Pakistan seeks ‘civilised’ and ‘even-handed’ relationship with US like the one that exists between America and India: Imran Khan – News Vibe24

    Pakistan seeks ‘civilised' and ‘even-handed' relationship with US like the one that exists between America and India: Imran Khan - Times of India
    Islamabad: Pakistan seeks a “civilized” and “uniform” relationship with Washington, such as the one between the United States and the United Kingdom or with India “at the moment,” said Prime Minister Imran Khan. The Pakistani prime minister has highlighted the role Islamabad could play in the region, including Afghanistan, following the US withdrawal from the war-torn country.
    Khan made the remarks in an interview with The New York Times, in which he also expressed frustration that his efforts to normalize ties with India had not progressed, although he approached Prime Minister Narendra Modi shortly after taking office in August 2018.
    In an interview when US President Joe Biden had his first face-to-face meeting with his Afghan counterpart Ashraf Ghan at the White House on Friday, Hahn recalled that Pakistan had closer ties with the United States than any other nation. in the region, such as India, and was a US partner in the war on terror, the Dawn newspaper reported.
    “Now that the United States has left Afghanistan, in essence, Pakistan would like a civilized relationship that you have between nations, and we would like to improve our trade relationship with the United States,” he said.
    Asked to elaborate on his perception of a civilized relationship, Khan said he was looking for a relationship like the one that existed “between the US and Britain, or between the US and India at the moment.” So, a relationship that is uniform. ”
    “Unfortunately, the relationship during the war on terror was somewhat twofold,” he said.
    “It was a one-sided relationship because the US felt it was helping Pakistan, they felt Pakistan had to make US bids then. And what Pakistan did to try to make US bids cost Pakistan a lot, 70,000 “Pakistanis have died and more than $ 150 billion has been lost because of suicide bombings and bombings across the country,” he said.

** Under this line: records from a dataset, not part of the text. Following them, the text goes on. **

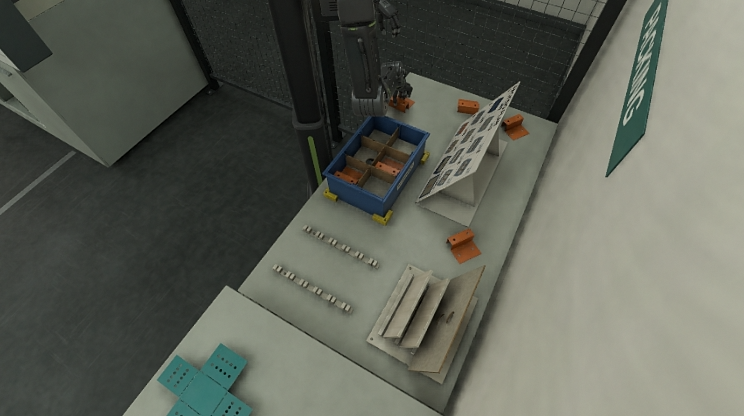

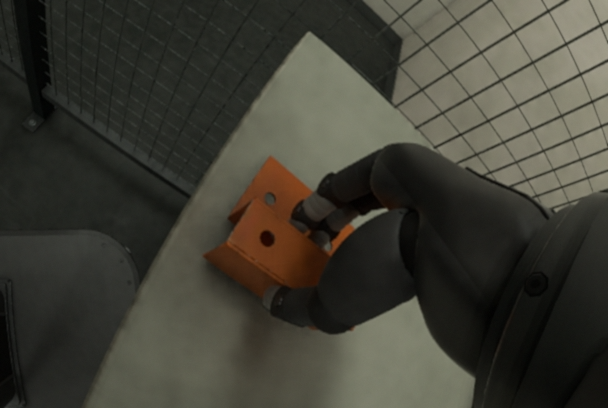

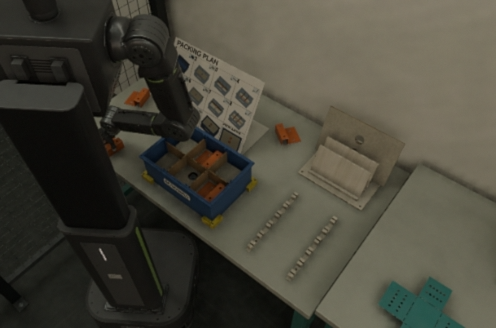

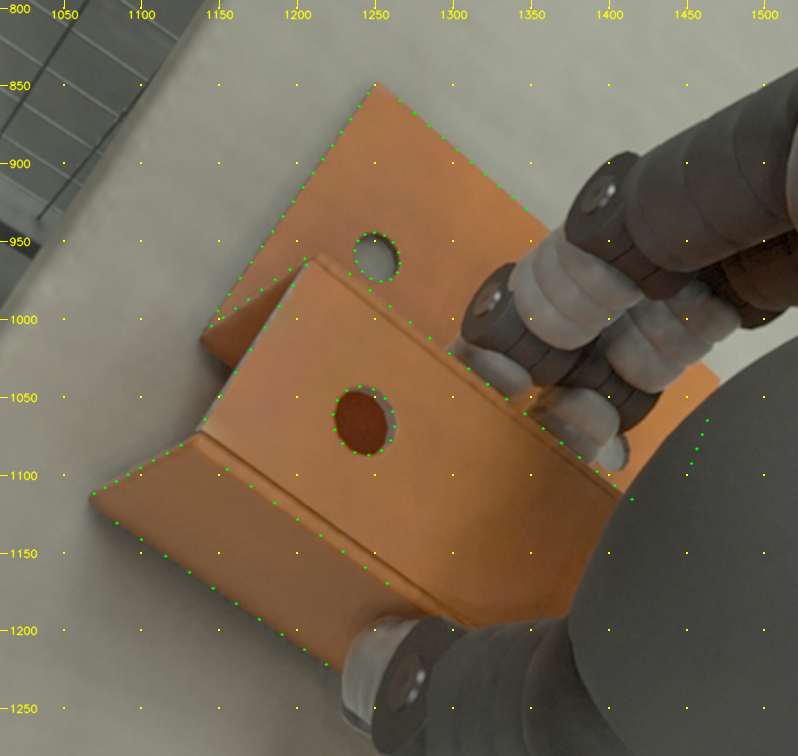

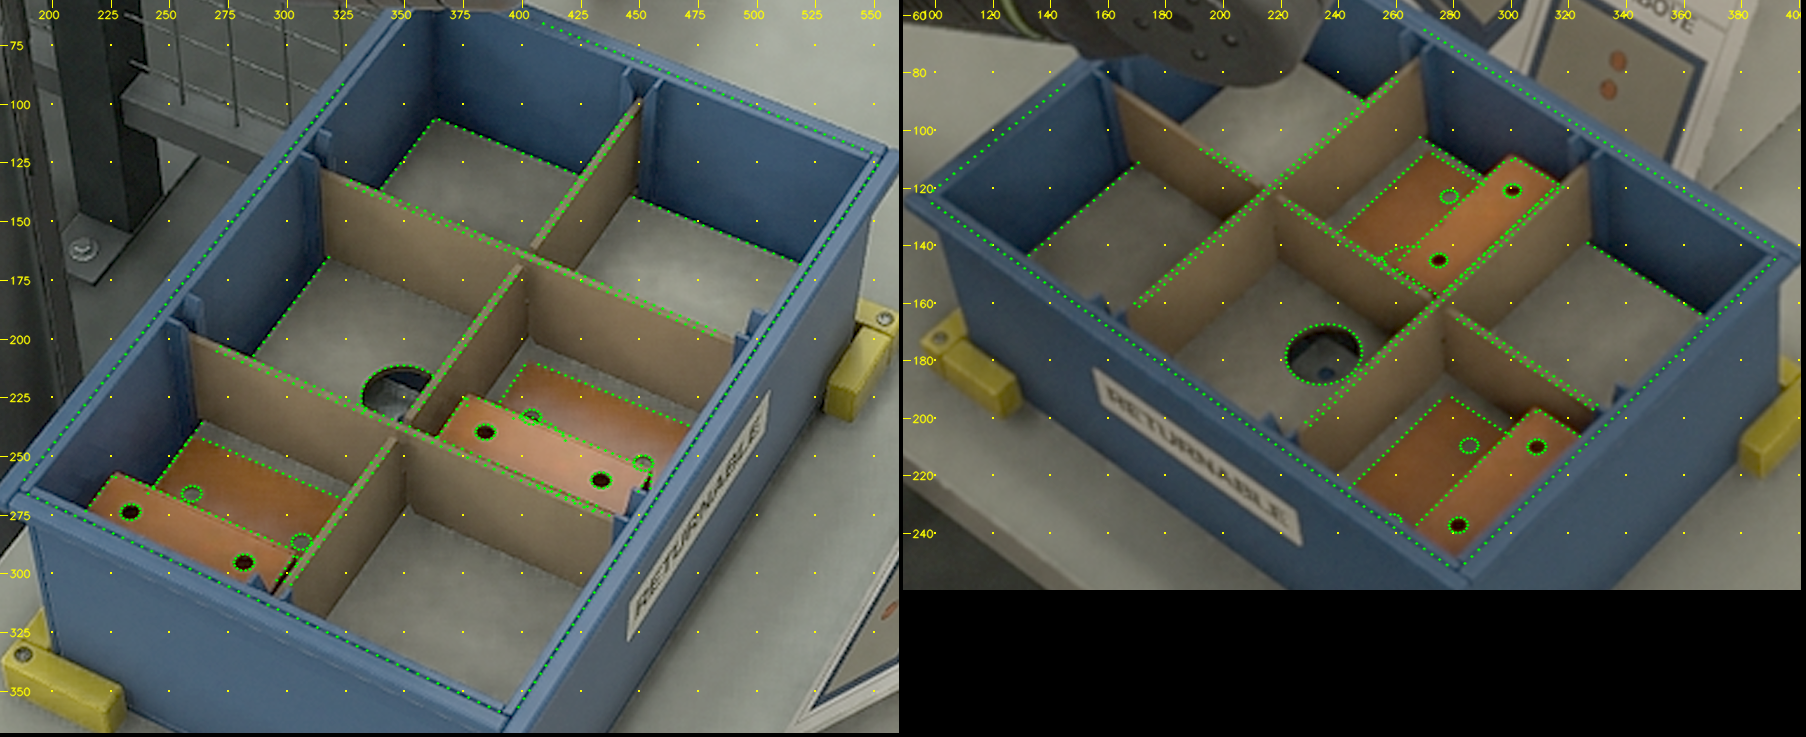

    The main problem with this one-sided relationship was that “Pakistani governments tried to do what they could not do,” and this led to “mistrust between the two countries,” Khan said.
    “People in Pakistan also felt that they had paid a heavy, heavy price for this relationship. “And the United States believed that Pakistan had not done enough.”
    The prime minister said his government wanted the future relationship to be based on trust and common goals, including a peaceful and stable Afghanistan.
    The United States and the Taliban signed a landmark agreement in Doha on February 29, 2020, after several rounds of negotiations to bring lasting peace to war-torn Afghanistan and allow US troops to return home, effectively pulling out a protracted war. Of America.
    Asked if Pakistan would continue to have a strategic relationship with the United States after the withdrawal, Khan said, “I do not really know. I did not think that Pakistan should be of any strategic importance to the United States. . ”
    Khan said he could not predict the future of the military relationship and security between Pakistan and the United States.
    “After the withdrawal of the United States, I do not know what kind of military relationship it will be. But now, the relationship should be based on the common goal that there is a political solution in Afghanistan before the United States leaves,” he said.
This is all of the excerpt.